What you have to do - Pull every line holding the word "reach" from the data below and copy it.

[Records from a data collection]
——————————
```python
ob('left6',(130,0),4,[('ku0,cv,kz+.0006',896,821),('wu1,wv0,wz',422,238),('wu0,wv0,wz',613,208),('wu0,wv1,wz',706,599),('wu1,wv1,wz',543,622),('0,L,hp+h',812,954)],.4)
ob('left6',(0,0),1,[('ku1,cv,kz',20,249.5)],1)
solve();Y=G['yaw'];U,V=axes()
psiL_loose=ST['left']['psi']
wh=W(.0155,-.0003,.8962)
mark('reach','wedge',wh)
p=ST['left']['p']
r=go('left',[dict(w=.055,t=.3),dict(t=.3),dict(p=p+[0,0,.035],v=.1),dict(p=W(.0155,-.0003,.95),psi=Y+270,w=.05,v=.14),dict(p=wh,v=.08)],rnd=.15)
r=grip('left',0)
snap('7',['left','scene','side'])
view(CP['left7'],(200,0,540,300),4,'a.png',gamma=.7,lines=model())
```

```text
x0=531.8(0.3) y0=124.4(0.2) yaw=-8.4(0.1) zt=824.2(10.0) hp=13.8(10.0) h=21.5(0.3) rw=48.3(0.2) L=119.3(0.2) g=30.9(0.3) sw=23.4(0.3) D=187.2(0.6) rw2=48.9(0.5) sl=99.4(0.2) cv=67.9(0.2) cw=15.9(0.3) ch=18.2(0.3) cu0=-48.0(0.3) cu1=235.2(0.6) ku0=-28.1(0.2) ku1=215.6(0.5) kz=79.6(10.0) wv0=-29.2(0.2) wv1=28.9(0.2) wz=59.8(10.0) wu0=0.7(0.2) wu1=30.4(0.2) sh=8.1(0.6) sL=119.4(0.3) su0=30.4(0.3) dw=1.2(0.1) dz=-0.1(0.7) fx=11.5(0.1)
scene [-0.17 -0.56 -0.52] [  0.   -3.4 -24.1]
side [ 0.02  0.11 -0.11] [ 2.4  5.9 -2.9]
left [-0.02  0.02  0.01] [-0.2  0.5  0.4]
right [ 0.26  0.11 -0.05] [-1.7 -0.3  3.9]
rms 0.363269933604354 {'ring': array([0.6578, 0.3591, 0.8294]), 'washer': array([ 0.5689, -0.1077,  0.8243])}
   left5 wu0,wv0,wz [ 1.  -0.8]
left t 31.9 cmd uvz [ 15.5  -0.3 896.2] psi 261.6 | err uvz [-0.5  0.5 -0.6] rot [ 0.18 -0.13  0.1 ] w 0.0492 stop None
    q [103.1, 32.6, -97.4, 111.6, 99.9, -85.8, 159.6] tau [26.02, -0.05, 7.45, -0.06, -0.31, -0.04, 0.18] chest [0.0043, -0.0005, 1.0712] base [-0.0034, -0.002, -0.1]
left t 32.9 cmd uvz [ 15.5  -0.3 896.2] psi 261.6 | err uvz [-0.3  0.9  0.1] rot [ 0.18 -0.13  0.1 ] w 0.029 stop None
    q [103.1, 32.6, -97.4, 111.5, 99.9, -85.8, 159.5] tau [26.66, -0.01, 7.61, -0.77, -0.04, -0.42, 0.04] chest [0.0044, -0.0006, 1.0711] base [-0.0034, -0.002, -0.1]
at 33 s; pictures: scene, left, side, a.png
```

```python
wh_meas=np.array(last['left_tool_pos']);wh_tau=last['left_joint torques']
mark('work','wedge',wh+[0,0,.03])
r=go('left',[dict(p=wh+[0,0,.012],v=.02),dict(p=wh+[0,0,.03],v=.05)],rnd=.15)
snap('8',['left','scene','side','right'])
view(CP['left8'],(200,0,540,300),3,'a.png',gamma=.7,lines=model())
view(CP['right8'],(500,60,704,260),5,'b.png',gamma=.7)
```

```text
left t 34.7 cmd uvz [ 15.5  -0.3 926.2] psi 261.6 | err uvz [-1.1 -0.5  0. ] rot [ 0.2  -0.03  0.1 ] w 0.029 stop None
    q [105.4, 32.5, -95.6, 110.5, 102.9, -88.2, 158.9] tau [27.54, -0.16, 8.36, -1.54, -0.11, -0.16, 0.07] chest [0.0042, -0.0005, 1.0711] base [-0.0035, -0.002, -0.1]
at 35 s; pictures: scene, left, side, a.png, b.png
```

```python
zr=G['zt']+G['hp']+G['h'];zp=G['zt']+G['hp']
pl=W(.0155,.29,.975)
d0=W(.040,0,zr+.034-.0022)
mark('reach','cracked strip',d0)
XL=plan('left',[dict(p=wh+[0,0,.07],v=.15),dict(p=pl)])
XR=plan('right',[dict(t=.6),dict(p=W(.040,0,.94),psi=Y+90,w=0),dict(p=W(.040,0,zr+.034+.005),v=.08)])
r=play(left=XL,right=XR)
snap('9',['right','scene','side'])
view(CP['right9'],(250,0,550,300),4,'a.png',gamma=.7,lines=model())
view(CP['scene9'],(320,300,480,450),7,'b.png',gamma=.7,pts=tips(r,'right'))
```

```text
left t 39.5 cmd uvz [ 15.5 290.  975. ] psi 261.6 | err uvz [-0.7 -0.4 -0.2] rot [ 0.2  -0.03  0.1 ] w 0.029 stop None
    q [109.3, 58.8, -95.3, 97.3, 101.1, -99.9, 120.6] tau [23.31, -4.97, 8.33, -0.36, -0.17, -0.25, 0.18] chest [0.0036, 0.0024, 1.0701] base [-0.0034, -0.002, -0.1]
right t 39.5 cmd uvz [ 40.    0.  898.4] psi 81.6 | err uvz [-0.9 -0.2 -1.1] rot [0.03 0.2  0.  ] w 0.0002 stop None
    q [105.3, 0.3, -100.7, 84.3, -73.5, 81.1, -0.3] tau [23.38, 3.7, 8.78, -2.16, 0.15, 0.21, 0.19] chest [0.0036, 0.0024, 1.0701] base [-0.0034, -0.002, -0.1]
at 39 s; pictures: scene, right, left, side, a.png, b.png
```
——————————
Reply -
mark('reach','wedge',wh)
mark('reach','cracked strip',d0)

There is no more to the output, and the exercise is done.